- Born: Joana Choumali 1974 (age 51–52) Abidjan
- Known for: Photography
- Awards: Fourthwall Book Award, Contemporary African Photography Prize
- Website: joanachoumali.com

= Joana Choumali =

Ivorian photographer (born 1974)

Joana Choumali (born 1974) is a freelance photographer based in Abidjan, Côte d'Ivoire. She uses photography to explore issues of identity and the diversity of African cultures.

Her 2014 series, Hââbré, The Last Generation, documents the last generation of scarified Africans.

In 2019, she was awarded the Prix Pictet for her series Ça va aller (It will be OK).

==Life and work==
Choumali was born and raised in Abidjan. After attending local international schools, she studied Graphic Arts in Casablanca and worked as an art director in an advertising agency before starting her photography career.
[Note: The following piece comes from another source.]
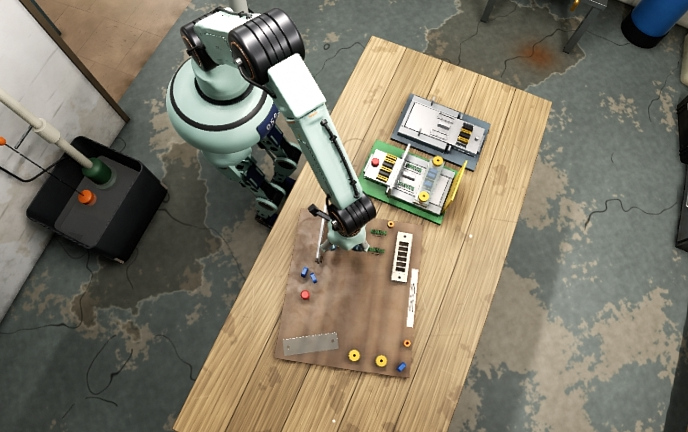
Her style includes conceptual portraiture, mixed media and documentary. Much of her work focuses on Africa, her assumptions about the diversity of cultures around her, and her expanding conceptions of the world.

As a child, Choumali would travel to Adaou, a small town in the southeast, to visit her grandmother, a farmer and trader. She often felt a cultural disconnect as they did not speak the same language or share life experiences. After her grandmother died in 2001, Choumali lamented losing part of her family history and questioned her identity as an African. This experience inspired her 2014 portrait series, "Resilients", which documents young, professional African women who also struggled with connecting to their family's traditional past. The only requirement was that the women had to wear traditional clothing already worn by their grandmother or an older female relative, emphasizing the link between past and present.
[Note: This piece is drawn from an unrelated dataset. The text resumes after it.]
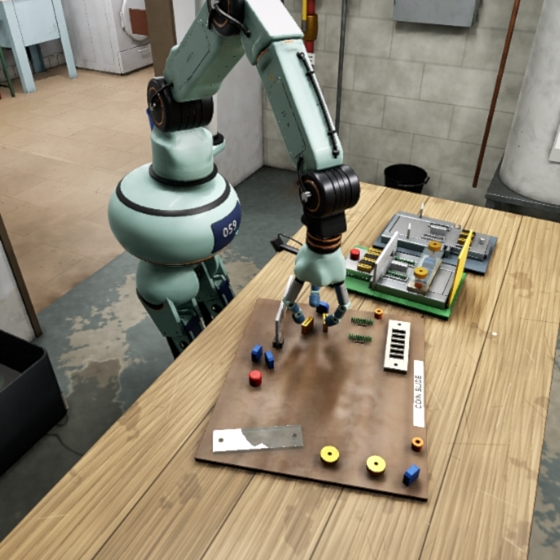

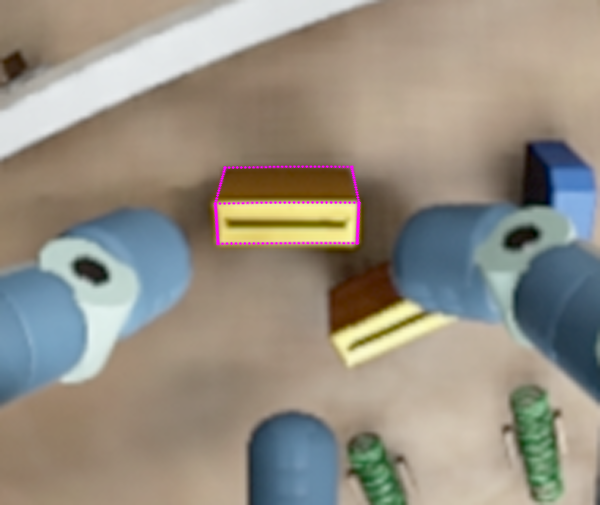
Choumali used to be fascinated seeing people of different social origins proudly displaying their facial scarification across the Ivory Coast, but the practice is dying out. Choumali's 2014 work, Hââbré, the Last Generation, documents the last generation of scarified Africans. “Hââbré” means “writing”, “sign” and “scarification”; this one word signifies all three notions in Kõ, a language from Burkina Faso. Most of the people photographed emigrated from Burkina Faso a long time ago, but the scarification reminds them of their home country and their past. The project gathers their testimonies and looks at their integration into Ivoirian society.
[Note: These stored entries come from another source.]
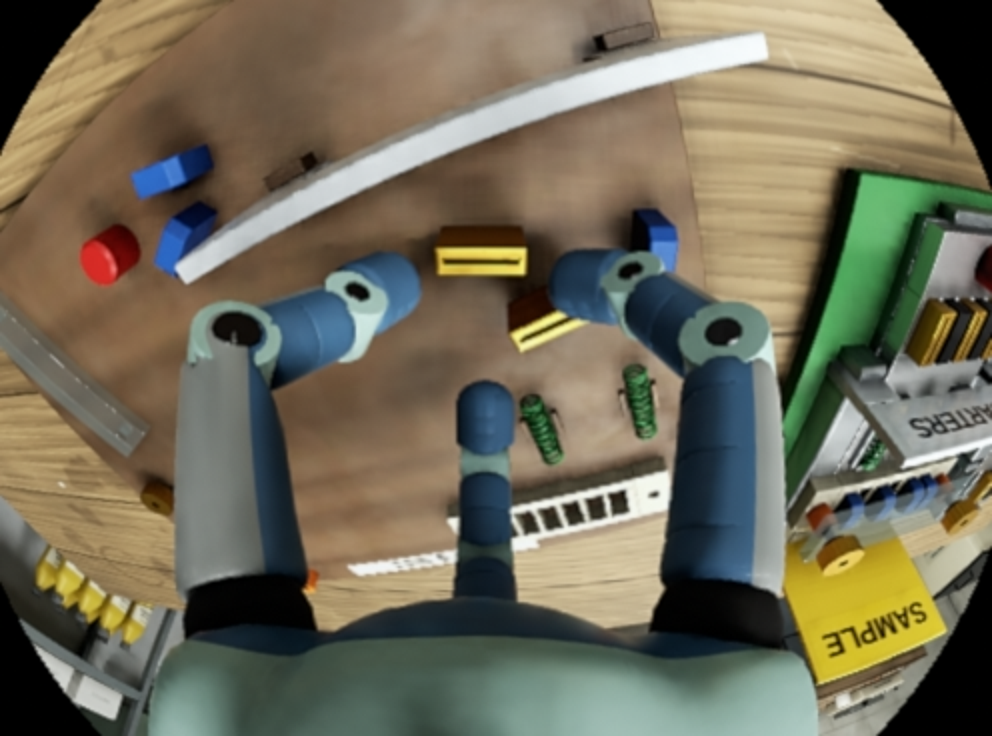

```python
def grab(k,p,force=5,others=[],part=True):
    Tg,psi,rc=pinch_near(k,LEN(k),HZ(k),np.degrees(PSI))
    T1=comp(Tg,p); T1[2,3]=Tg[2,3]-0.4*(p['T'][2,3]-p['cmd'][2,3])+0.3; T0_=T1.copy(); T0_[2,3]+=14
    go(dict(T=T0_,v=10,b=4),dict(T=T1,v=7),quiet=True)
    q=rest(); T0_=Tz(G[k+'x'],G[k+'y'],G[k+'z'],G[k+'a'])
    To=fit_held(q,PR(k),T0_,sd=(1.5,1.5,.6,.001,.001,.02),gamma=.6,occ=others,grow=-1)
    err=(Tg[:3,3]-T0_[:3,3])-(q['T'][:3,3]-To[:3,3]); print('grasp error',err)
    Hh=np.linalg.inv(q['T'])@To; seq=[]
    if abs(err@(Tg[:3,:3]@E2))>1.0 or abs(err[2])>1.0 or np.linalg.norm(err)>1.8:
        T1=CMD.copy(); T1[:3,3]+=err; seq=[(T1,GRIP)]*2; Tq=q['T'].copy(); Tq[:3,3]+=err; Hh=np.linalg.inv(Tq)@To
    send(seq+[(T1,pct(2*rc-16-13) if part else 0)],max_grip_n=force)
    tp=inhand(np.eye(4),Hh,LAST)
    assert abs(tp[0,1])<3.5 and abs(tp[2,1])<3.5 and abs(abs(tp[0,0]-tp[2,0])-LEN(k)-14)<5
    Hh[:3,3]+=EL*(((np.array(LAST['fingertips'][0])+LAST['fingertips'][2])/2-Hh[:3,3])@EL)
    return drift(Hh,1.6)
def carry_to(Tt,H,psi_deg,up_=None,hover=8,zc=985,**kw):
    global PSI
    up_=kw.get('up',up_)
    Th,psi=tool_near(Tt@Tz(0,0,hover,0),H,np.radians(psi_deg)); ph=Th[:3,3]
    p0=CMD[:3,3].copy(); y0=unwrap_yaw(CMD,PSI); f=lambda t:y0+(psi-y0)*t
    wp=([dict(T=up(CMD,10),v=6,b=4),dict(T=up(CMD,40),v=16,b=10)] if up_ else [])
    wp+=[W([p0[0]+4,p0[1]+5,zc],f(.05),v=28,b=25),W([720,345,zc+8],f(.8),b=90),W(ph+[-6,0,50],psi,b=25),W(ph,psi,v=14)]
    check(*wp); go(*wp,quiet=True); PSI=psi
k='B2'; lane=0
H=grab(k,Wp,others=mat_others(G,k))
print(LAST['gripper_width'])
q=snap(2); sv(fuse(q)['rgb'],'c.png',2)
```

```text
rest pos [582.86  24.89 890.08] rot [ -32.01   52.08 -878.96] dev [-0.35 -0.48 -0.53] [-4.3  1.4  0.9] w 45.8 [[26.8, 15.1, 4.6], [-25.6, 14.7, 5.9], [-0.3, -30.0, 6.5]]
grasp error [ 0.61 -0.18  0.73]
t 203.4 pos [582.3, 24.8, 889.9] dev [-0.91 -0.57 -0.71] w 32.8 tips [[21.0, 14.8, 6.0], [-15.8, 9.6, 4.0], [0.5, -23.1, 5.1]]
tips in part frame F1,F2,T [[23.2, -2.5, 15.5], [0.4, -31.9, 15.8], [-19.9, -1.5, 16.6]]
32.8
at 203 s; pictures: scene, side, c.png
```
In January 2025, a selection of Choumalis' work went on display at the Harvard Art Museums. Joana Choumali: Languages of West African Marketplaces features twelve hand-quilted and embroidered portraits of Ivory Coast market-goers. The portraits incorporate photographs of individuals, all of whom sport T-shirts bearing English sayings (e.g., "Female Equals Future," "All You Need Is Sparkle," and "Wonder Woman"). The exhibition highlights, among other things, Choumali's exploration of consumer goods (and the paths they take around the world), as well as the "dissonance" between bold, progressive slogans and the wearers' lives.

==Publications==
- Hââbré, the Last Generation. Fourthwall, 2016. ISBN 978-0-9922404-9-3. With an essay by Azu Nwagbogu.
- Bitter Chocolate Stories. Netherlands: Paradox, 2017. By Choumali and Marijn Heemskerk.

==Exhibitions==
- Hââbré, the Last Generation, Photoquai Biennale, "We are family" Quai Branly Museum, and Eiffel Tower, Paris, 2015
- Résilientes, Photolux Festival, Sacro e profano, Lucca, Italy, 2015
- Hââbré, the Last Generation, solo exhibition, 50 Golborne Gallery, London, 2016
- Rencontres de Bamako festival, Bamako, Mali, 2017
- Joana Choumali: Languages of West African Marketplaces, Harvard Art Museums, 2025

==Awards==
- 2014: LensCulture Emerging Talents Awards, for Hââbré, the Last Generation
- 2014: Contemporary African Photography Prize, for Hââbré, the Last Generation
- 2016: Magnum Foundation Emergency Fund, for the series "Sissi Barra"
- 2016: Fourthwall book Award, for Hââbré, the Last Generation
- 2019: Prix Pictet, for her series Ça va aller (It will be OK)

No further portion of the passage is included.